Tuesday, January 10, 2012
It is interesting being back in Newark. There is so much going in the city that I am almost overwhelm. I always describe being in Connecticut as living in a bubble. That the world seems to pass it by because it grows as fast as paint dries. Westbrook, Connecticut in particular is probably the furthest thing from city living that I could handle. It does not make it better or worst but different. Being back in this city I witness several things in my initial two weeks. The crazy overwhelming ignorance in random public places almost seems paralyzing and confusing at times. It makes me remember the bad things and takes me to a place I have not been for many years. However, that’s not the part that I relish in. That is not the part that put an insatiable hunger to return in my belly. The city’s strength is what has called me home. The action rather than inaction is what has placed me back within the state of NJ. While I will not be here forever the return is just what I needed and how I needed it. I am here taking care of my grandmother but the purpose seems to be so much more. I have this renewed energy that I did not have in CT. The environment and Haggar itself was physically and emotionally detrimental to my future and any hope I had to be something more. Being back here, being back home something’s changed. A re awaking if you will to that trait long locked away in the recesses of my personality. The trait that was so unnecessary to the complacent life I was living in CT. That trait is the fighter’s mentality that got me out of Newark in the first place. That mentality of a must win attitude and a drive to keep pushing forward. I miss it, I encourage it, and I am it. Standing at the precipice of my mind trying to decide the next move and I can only think of one thing just keep moving forward no matter what. There is something about this city that just sets my spirit and soul ablaze and I am glad that I have returned not the same but a change man with a personality and perspective to take the good and leave the bad but a determination to effect change while I am here.
Friday, January 6, 2012
Guess this year I am going to more proactive in writing on my blog. I am back in NJ and before I get to that I must; however, I must talk about my Connecticut family. They have been my close friends for the past three years and have effected my life tremendously. The Trasacco family has been good to me. Sorry, that is an understatement they have been great to me. I was very touched at the going away dinner they had for me. It amazes me how much people we do not share that family bond can create that family bond without even realizing it. That I am attached to these people for the rest of my life. I can not ever forget about them even if I tried. I have added two more brothers and a little sister to my already big family. I do love them and I do miss them. As for the rest of the crazy bastards of Westbrook, CT and the shoreline, I miss them as well and I fortunate to the many many many memories that I was able to create while I was up there. There are just too many of you bastards to name but I love you guys as well.

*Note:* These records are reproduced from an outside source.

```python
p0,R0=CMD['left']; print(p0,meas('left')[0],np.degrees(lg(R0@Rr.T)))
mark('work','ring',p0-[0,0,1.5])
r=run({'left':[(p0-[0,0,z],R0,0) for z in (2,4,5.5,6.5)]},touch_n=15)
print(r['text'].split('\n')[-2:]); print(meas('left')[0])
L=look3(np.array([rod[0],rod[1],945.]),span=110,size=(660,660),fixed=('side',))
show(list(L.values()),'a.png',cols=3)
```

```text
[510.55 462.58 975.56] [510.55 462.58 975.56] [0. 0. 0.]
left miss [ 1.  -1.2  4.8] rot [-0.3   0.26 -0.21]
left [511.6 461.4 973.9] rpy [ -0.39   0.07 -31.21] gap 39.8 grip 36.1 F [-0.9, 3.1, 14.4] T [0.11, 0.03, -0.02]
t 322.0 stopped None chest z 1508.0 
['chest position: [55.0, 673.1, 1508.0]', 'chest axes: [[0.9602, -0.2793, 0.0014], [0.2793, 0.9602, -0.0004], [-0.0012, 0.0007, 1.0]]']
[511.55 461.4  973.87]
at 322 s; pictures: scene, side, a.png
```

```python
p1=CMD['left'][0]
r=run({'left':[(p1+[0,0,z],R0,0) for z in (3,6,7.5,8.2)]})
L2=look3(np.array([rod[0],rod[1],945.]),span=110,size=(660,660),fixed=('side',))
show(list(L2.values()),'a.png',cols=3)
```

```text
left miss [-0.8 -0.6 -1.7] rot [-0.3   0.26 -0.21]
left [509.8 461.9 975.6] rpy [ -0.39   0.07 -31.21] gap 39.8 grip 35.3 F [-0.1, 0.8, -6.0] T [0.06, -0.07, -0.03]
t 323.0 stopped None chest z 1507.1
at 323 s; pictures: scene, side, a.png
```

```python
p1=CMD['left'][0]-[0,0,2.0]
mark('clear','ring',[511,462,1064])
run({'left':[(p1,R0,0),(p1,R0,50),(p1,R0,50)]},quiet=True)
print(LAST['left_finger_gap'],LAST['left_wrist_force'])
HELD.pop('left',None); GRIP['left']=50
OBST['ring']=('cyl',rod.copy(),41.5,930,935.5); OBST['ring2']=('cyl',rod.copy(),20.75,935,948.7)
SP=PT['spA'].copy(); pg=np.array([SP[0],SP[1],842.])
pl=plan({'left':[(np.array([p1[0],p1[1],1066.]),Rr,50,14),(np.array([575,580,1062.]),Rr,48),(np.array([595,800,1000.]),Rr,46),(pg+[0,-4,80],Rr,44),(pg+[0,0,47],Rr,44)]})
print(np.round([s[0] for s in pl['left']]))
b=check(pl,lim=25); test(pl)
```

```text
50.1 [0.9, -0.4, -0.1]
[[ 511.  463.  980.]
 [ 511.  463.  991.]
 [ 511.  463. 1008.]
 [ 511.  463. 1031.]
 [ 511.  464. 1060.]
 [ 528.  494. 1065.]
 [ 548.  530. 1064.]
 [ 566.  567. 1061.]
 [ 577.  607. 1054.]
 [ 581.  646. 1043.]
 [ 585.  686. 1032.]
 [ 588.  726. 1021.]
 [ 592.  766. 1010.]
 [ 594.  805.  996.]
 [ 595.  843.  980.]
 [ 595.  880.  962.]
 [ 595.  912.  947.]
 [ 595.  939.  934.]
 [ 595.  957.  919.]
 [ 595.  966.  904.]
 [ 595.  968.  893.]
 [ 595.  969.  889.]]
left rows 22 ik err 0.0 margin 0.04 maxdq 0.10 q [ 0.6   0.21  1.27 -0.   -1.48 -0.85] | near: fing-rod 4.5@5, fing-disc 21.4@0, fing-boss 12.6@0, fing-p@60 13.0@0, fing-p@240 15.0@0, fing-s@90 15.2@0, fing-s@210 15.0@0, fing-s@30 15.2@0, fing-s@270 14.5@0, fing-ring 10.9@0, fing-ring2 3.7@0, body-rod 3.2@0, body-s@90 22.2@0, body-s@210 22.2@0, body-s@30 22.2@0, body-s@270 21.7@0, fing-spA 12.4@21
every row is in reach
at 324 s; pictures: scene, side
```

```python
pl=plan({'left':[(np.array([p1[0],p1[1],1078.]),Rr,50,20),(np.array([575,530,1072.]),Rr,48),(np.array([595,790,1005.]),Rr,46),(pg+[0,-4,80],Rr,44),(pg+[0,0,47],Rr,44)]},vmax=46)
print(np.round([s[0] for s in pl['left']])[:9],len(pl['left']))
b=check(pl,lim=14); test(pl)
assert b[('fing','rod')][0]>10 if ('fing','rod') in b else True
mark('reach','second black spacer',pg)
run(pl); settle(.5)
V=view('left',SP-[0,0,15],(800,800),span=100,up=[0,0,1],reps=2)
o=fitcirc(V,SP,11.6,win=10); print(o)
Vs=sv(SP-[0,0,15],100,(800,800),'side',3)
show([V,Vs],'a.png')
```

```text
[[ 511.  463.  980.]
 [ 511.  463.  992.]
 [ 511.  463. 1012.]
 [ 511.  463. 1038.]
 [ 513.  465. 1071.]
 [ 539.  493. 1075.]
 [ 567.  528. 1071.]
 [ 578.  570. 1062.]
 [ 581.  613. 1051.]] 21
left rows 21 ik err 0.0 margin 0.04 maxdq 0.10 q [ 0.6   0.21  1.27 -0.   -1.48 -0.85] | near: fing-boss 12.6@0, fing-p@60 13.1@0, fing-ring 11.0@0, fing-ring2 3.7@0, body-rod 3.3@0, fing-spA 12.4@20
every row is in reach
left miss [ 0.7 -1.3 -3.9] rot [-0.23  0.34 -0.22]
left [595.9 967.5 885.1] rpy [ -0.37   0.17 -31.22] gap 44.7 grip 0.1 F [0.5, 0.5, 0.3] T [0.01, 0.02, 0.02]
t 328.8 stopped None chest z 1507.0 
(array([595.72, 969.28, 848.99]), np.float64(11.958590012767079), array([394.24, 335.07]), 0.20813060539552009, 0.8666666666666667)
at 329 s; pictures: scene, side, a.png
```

The image up top is my tribute tattoo to Matthew Vincent Trasacco. It is an outline of the state of CT and inside it saids in latin: "Thus you shall go to the stars". A clear example of how one mans life can effect another it is through the passing of my friend M.V.T. He gave me a look into my own life and its finality. He gave me a chance to leave Haggar before I found out about my Grandmother's illness. He gave me comfort and strength into going out into the unknown. Several of our conversations has shaped me and made me a better man. Some of them probably made you a worst one Matt..lol. I hate that your not on this Earth anymore. Truly, I considered you a brother. Hell I even brought you down to Jersey to share in its glory. Well it was great reminiscing about the CT times. Now that I am back in Jersey I need to get out of this introspective lull and grab life as I so eloquently put it by the Dick.